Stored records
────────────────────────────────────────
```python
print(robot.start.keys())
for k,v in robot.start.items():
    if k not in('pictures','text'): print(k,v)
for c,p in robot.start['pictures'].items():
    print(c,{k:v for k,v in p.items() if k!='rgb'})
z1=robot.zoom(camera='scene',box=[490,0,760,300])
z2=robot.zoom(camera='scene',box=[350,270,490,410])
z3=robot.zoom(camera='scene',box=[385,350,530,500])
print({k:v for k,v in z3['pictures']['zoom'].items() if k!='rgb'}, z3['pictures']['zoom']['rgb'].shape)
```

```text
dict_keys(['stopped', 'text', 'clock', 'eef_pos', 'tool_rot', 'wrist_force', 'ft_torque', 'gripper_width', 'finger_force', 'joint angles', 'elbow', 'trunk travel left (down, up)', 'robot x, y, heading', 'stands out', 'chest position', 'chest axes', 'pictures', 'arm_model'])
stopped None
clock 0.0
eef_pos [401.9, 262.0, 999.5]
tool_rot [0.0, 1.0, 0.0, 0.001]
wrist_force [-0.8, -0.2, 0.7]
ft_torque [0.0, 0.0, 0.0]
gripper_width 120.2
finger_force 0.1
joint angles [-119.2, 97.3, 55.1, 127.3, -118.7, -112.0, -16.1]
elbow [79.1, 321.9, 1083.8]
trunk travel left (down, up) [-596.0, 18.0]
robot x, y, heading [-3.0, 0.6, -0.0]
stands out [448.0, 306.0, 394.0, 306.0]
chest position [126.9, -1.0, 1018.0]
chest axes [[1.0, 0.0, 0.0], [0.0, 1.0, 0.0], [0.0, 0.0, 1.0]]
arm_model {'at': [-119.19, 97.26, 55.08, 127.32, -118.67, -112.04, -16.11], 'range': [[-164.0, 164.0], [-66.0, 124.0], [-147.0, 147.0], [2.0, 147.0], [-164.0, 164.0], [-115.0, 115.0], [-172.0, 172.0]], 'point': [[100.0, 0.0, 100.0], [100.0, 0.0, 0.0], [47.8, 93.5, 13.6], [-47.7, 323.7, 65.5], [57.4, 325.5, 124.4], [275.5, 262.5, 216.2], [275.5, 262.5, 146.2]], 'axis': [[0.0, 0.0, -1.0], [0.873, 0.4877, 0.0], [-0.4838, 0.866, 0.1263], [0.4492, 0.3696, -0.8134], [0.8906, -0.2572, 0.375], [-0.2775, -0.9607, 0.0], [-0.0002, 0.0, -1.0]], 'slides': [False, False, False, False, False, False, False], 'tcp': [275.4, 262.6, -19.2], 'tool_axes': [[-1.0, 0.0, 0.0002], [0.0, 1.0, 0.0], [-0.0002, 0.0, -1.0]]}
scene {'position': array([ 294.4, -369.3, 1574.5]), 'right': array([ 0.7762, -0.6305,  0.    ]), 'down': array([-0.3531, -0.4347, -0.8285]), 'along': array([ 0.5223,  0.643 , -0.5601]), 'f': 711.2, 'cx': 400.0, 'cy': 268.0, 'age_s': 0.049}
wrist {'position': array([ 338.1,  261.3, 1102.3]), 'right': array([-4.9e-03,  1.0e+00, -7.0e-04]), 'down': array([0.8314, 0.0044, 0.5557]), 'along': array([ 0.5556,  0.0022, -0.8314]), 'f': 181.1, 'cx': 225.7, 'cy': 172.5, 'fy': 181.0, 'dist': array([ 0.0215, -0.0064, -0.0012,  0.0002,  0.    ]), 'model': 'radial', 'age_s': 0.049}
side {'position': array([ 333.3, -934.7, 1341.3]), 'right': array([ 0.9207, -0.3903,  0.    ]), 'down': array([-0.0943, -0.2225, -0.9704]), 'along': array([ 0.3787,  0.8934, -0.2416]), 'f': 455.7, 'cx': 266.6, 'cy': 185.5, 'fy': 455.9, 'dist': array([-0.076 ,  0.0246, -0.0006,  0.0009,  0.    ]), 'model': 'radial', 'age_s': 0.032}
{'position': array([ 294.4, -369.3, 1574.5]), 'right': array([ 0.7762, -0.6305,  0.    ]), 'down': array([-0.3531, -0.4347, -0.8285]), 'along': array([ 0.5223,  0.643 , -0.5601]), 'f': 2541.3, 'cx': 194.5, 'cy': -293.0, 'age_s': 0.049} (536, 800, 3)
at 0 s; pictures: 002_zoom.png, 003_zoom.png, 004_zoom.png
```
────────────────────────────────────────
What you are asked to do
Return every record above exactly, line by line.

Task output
```python
print(robot.start.keys())
for k,v in robot.start.items():
    if k not in('pictures','text'): print(k,v)
for c,p in robot.start['pictures'].items():
    print(c,{k:v for k,v in p.items() if k!='rgb'})
z1=robot.zoom(camera='scene',box=[490,0,760,300])
z2=robot.zoom(camera='scene',box=[350,270,490,410])
z3=robot.zoom(camera='scene',box=[385,350,530,500])
print({k:v for k,v in z3['pictures']['zoom'].items() if k!='rgb'}, z3['pictures']['zoom']['rgb'].shape)
```

```text
dict_keys(['stopped', 'text', 'clock', 'eef_pos', 'tool_rot', 'wrist_force', 'ft_torque', 'gripper_width', 'finger_force', 'joint angles', 'elbow', 'trunk travel left (down, up)', 'robot x, y, heading', 'stands out', 'chest position', 'chest axes', 'pictures', 'arm_model'])
stopped None
clock 0.0
eef_pos [401.9, 262.0, 999.5]
tool_rot [0.0, 1.0, 0.0, 0.001]
wrist_force [-0.8, -0.2, 0.7]
ft_torque [0.0, 0.0, 0.0]
gripper_width 120.2
finger_force 0.1
joint angles [-119.2, 97.3, 55.1, 127.3, -118.7, -112.0, -16.1]
elbow [79.1, 321.9, 1083.8]
trunk travel left (down, up) [-596.0, 18.0]
robot x, y, heading [-3.0, 0.6, -0.0]
stands out [448.0, 306.0, 394.0, 306.0]
chest position [126.9, -1.0, 1018.0]
chest axes [[1.0, 0.0, 0.0], [0.0, 1.0, 0.0], [0.0, 0.0, 1.0]]
arm_model {'at': [-119.19, 97.26, 55.08, 127.32, -118.67, -112.04, -16.11], 'range': [[-164.0, 164.0], [-66.0, 124.0], [-147.0, 147.0], [2.0, 147.0], [-164.0, 164.0], [-115.0, 115.0], [-172.0, 172.0]], 'point': [[100.0, 0.0, 100.0], [100.0, 0.0, 0.0], [47.8, 93.5, 13.6], [-47.7, 323.7, 65.5], [57.4, 325.5, 124.4], [275.5, 262.5, 216.2], [275.5, 262.5, 146.2]], 'axis': [[0.0, 0.0, -1.0], [0.873, 0.4877, 0.0], [-0.4838, 0.866, 0.1263], [0.4492, 0.3696, -0.8134], [0.8906, -0.2572, 0.375], [-0.2775, -0.9607, 0.0], [-0.0002, 0.0, -1.0]], 'slides': [False, False, False, False, False, False, False], 'tcp': [275.4, 262.6, -19.2], 'tool_axes': [[-1.0, 0.0, 0.0002], [0.0, 1.0, 0.0], [-0.0002, 0.0, -1.0]]}
scene {'position': array([ 294.4, -369.3, 1574.5]), 'right': array([ 0.7762, -0.6305,  0.    ]), 'down': array([-0.3531, -0.4347, -0.8285]), 'along': array([ 0.5223,  0.643 , -0.5601]), 'f': 711.2, 'cx': 400.0, 'cy': 268.0, 'age_s': 0.049}
wrist {'position': array([ 338.1,  261.3, 1102.3]), 'right': array([-4.9e-03,  1.0e+00, -7.0e-04]), 'down': array([0.8314, 0.0044, 0.5557]), 'along': array([ 0.5556,  0.0022, -0.8314]), 'f': 181.1, 'cx': 225.7, 'cy': 172.5, 'fy': 181.0, 'dist': array([ 0.0215, -0.0064, -0.0012,  0.0002,  0.    ]), 'model': 'radial', 'age_s': 0.049}
side {'position': array([ 333.3, -934.7, 1341.3]), 'right': array([ 0.9207, -0.3903,  0.    ]), 'down': array([-0.0943, -0.2225, -0.9704]), 'along': array([ 0.3787,  0.8934, -0.2416]), 'f': 455.7, 'cx': 266.6, 'cy': 185.5, 'fy': 455.9, 'dist': array([-0.076 ,  0.0246, -0.0006,  0.0009,  0.    ]), 'model': 'radial', 'age_s': 0.032}
{'position': array([ 294.4, -369.3, 1574.5]), 'right': array([ 0.7762, -0.6305,  0.    ]), 'down': array([-0.3531, -0.4347, -0.8285]), 'along': array([ 0.5223,  0.643 , -0.5601]), 'f': 2541.3, 'cx': 194.5, 'cy': -293.0, 'age_s': 0.049} (536, 800, 3)
at 0 s; pictures: 002_zoom.png, 003_zoom.png, 004_zoom.png
```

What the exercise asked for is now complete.